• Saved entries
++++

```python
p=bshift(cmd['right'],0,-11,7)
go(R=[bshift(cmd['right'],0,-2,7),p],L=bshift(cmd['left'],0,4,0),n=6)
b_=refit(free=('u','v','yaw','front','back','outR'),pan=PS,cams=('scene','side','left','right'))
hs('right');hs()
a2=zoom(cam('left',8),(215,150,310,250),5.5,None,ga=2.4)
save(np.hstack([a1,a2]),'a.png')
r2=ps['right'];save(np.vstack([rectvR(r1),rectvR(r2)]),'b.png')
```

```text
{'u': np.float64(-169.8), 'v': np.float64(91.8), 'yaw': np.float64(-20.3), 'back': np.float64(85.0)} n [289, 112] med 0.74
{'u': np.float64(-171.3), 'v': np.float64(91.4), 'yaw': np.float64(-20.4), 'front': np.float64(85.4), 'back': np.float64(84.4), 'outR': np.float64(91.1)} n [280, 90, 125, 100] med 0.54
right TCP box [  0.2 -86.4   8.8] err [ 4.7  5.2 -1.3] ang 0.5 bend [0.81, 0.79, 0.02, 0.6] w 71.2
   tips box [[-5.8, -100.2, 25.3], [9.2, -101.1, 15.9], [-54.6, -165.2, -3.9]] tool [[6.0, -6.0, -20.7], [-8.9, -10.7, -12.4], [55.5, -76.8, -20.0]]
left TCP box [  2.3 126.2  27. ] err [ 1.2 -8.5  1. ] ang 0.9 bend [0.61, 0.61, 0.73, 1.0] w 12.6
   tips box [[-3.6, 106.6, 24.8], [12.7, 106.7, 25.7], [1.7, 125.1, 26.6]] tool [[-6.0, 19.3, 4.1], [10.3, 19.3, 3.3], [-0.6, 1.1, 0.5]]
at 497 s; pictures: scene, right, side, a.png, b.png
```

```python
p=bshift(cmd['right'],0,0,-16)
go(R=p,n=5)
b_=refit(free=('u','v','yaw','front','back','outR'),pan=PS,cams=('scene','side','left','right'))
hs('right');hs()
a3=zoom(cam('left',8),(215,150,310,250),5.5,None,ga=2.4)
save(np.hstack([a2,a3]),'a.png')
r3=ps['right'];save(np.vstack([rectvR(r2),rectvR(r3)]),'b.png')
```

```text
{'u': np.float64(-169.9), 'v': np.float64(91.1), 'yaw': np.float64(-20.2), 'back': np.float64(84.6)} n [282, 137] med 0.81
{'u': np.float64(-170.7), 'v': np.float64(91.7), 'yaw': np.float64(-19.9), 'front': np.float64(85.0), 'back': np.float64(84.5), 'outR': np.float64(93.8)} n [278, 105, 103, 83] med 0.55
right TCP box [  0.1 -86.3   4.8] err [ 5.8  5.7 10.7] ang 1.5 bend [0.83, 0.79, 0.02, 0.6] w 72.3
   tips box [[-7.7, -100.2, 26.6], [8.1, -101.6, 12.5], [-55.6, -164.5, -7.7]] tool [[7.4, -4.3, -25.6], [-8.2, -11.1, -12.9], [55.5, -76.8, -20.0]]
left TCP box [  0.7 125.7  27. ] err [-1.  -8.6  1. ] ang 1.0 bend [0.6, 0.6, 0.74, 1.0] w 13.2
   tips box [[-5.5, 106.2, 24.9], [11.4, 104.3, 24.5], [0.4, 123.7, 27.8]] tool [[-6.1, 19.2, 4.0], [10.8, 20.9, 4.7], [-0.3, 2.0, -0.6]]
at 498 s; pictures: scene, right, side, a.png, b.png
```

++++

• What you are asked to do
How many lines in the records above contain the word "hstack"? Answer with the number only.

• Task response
2